I recently wrote a post about the 15 most annoying celebrities. The post looked at annoying celebrities that show up constantly on websites. Some of them are bad people, some have no talent, and others were both.
The thing is that list focused on actual people. Today I want to look at 10 annoying TV characters that I’d like to see their character killed off. Oh, and not kind of killed off in like a dream sequence or where no body was recovered. No, this has to be an irreversible death such that even the most creative TV writer wouldn’t have a way to bring them back.

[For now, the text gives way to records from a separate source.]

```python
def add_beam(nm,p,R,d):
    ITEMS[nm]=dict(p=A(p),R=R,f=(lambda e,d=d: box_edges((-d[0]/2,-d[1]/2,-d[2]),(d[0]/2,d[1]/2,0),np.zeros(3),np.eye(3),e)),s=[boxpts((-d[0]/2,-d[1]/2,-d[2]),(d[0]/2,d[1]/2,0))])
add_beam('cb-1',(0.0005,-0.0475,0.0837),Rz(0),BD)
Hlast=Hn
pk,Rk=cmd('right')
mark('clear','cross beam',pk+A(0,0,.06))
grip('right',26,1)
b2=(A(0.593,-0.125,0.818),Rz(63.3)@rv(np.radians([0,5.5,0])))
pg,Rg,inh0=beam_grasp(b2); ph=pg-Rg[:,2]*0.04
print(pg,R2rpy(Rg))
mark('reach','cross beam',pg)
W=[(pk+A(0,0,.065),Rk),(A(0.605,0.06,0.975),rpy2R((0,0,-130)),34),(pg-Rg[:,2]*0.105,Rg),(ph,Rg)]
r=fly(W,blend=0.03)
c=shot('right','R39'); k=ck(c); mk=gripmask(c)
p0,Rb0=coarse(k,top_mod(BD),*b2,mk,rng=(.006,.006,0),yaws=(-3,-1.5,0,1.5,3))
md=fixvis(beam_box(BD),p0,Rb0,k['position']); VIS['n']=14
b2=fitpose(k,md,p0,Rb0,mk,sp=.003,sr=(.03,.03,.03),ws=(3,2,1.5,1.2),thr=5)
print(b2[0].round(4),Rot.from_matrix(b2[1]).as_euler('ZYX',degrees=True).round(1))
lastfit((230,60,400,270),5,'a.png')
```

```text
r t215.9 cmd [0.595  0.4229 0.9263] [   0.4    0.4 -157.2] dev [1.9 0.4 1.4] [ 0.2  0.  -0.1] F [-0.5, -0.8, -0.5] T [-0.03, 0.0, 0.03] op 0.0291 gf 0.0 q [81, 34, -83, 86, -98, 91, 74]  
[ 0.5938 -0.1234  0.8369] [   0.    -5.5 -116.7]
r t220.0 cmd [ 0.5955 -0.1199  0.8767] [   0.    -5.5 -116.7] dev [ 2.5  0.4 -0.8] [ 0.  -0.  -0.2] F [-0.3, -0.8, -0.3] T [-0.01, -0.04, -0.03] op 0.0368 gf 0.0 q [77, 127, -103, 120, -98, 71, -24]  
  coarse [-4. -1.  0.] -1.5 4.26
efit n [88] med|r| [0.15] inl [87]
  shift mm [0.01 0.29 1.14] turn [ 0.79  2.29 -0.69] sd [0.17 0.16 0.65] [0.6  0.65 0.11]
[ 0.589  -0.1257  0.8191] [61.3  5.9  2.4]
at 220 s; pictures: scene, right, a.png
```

10. Jane Rizzoli on Rizzoli and Isles
She won’t be the last cop on the list and they will both be on the list for similar reasons. On the show she plays a tough as nails take no crap detective capable of disabling career criminals easily twice her size.
Really? What are you a 130 pounds, most of which is hair weight.
The kicker is she thinks she’s so funny and she’s just not. Also, her voice sounds like shes a few cigarettes away from needing that device to talk through your neck.
9. Marcus on About A Boy
The show is OK and would be a whole lot better if this kid fell down a well.
It could still be called about a boy but more like the Gotye song, “Now you’re just some boy that we used to know.”
8. Piper Chapman on Orange Is The New Black
Whatever, that’s not even the most unbelievable part. It’s America. We don’t send our white women to prison.
We really wouldn’t even need to get that creative with how we kill her off, she’s in prison!
7. Raj Koothrappali from The Big Bang Theory
We’d be better off if his character had and unfortunate lab accident.
BTW, did you know he’s actually reasonably attractive and has a hot wife. I kid you not. Look for yourself here.
6. Danny ‘Danno’ Williams from Hawaii Five-O
Seriously, this guy’s 5’5″ maybe 140. I actually think Detective Rizzoli could take this guy.
I’m sorry son, can you stand to the side until the adult detectives get here. That would be great. Thanks.
5. Scarlett O’Connor from Nashville
The decisions made by her character make me blinding rage angry.
I’d like to see this character Thelma and Louise herself, but just with her in the car. Too much?
4. Quinn Perkins on Scandal
Let me see if I understand what you’re trying to sell me here. This character was framed for blowing up a building which sent her life into a tailspin. She’s at a point where she’s afraid of her own shadow.
Fast forward a bit and now she’s a ruthless psycho-path killer that enjoys inflicting pain and suffering on people.
I buy Kerry Washington crying 4 times every episode, but this chick as a serial killer. Come on son.
3. Will Schuester on Glee
Am I the only one tired of the whole, come on we just need a better set list to win regionals pep talk?
I envision his character meeting his untimely end in some type of hair product accident. Maybe have Sue Sylvester be behind it.
2. Manny Delgado
You come from a broken home in a dirt poor city yet you still have the refined tastes of a French food critic. Makes no sense.
I see this kid dying from an allergic reaction to some fancy foreign food he’s trying to make sure we all know he’s better than us.
1. Abby Sciuto on NCIS
Honestly, I can’t believe the Navy would allow someone looking like this in the building.
NCIS is the most watched show on TV. As it’s on CBS you know it’s big in the retirement home community. You’d think someone looking like this would frighten all the old people.
In any event I’m rooting for a terrorist attack to take out her and only her. Than at least I won’t be subjected to a 45 year old woman carrying on likes she’s 12.
Honorable Mention: Hat Guy In New McDonald’s Red Couch Commercial
If you haven’t seen this commercial, it’s awful. It has all the terrible elements – bad song, stupid theme, and a bunch of hipsters. Just terrible.